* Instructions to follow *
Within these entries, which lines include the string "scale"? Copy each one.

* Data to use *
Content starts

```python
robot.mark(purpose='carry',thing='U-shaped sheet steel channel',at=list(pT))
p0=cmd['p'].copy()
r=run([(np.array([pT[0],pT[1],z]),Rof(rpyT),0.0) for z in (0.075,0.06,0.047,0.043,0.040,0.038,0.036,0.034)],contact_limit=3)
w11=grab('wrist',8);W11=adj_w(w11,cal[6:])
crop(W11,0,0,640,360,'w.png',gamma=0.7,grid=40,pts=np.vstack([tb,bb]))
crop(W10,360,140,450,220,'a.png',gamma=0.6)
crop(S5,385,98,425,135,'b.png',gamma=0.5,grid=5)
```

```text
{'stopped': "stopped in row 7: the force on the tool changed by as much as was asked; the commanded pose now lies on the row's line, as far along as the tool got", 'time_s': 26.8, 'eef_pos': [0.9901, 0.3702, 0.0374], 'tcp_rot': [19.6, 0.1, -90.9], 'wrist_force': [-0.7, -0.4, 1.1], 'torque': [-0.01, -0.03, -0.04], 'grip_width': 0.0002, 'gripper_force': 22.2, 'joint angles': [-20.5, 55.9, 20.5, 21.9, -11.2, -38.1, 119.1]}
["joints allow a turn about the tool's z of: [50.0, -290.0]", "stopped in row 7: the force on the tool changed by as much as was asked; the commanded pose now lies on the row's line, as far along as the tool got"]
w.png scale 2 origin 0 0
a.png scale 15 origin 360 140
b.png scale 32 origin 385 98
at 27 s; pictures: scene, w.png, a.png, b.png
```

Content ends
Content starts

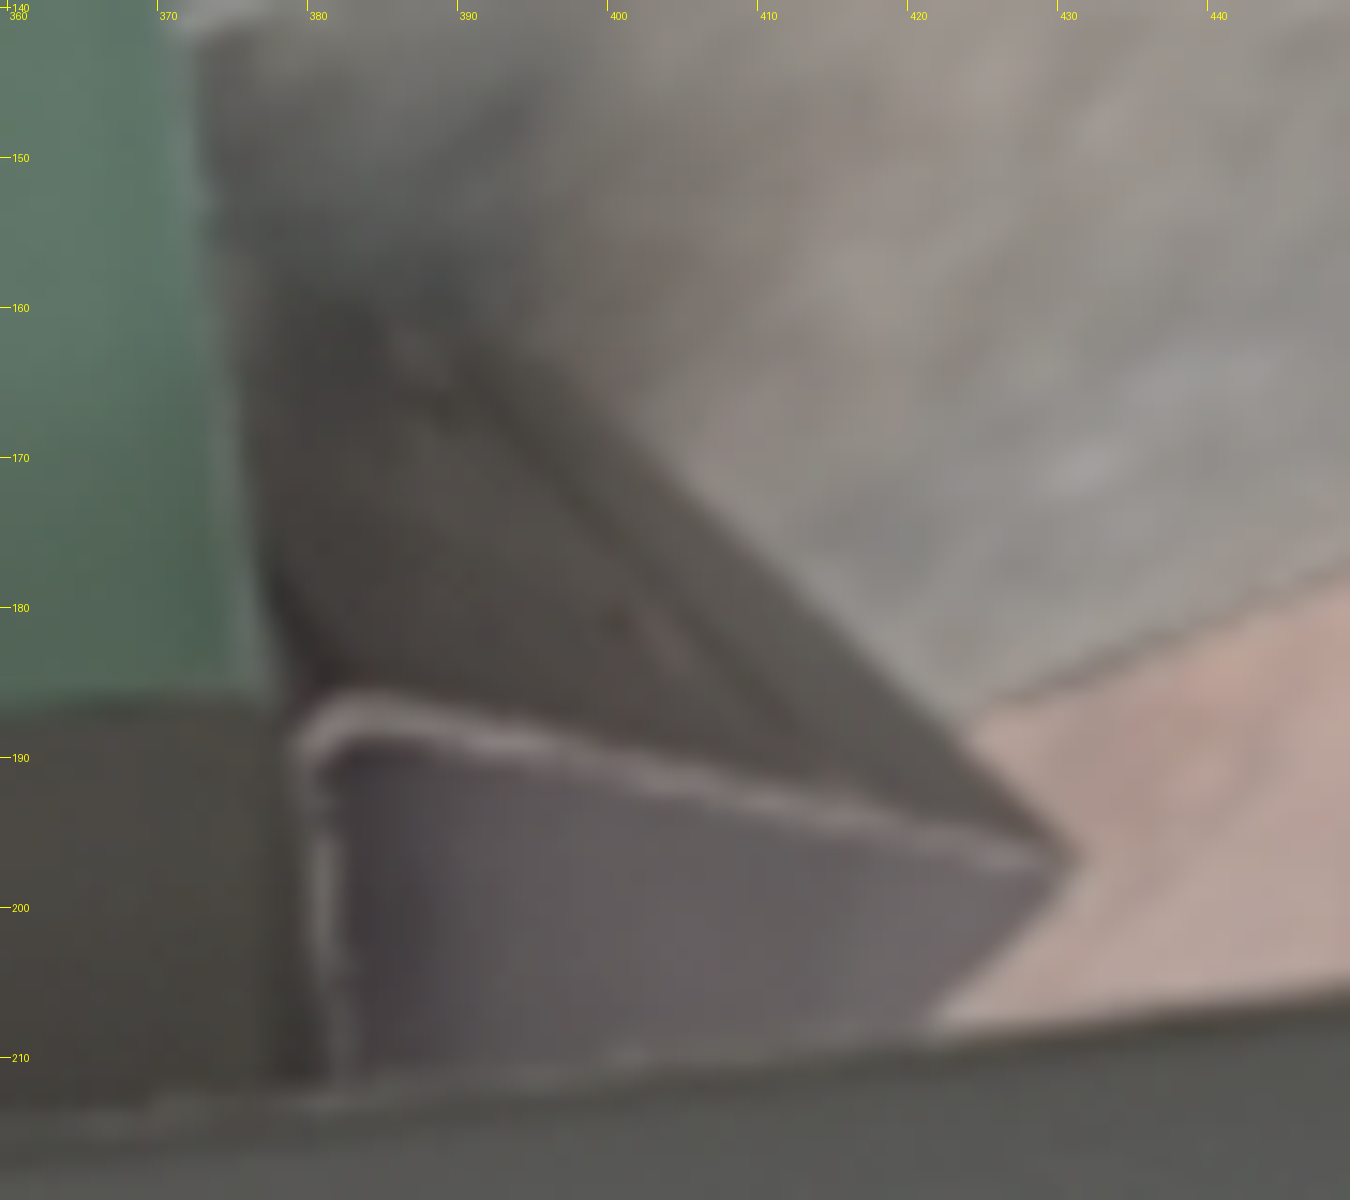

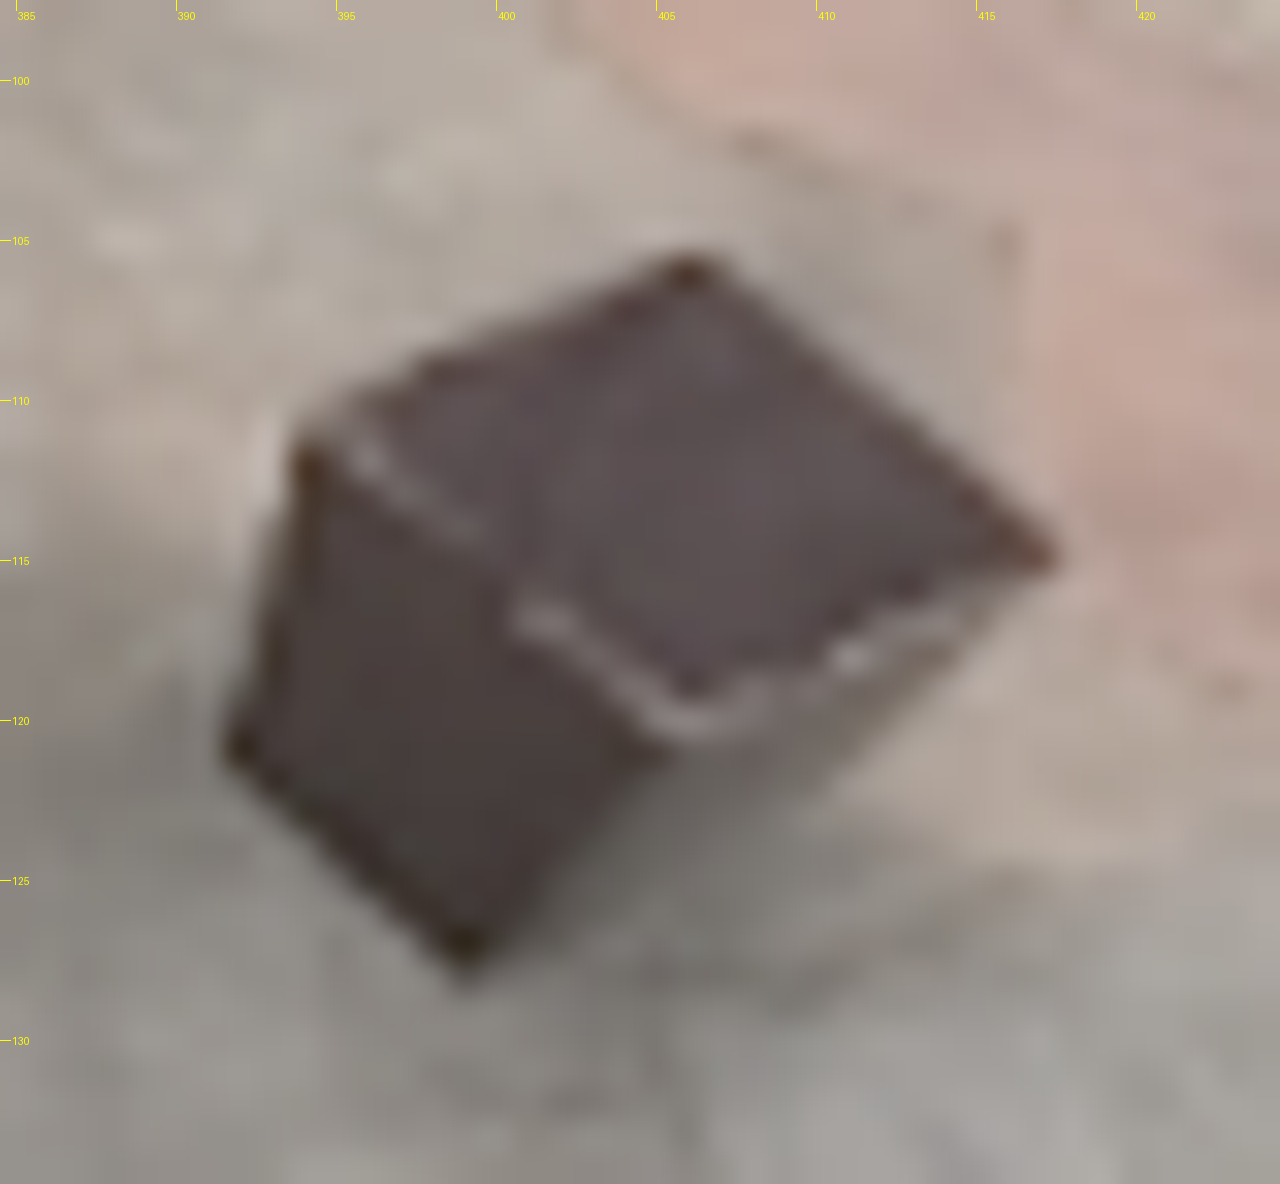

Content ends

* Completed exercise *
w.png scale 2 origin 0 0
a.png scale 15 origin 360 140
b.png scale 32 origin 385 98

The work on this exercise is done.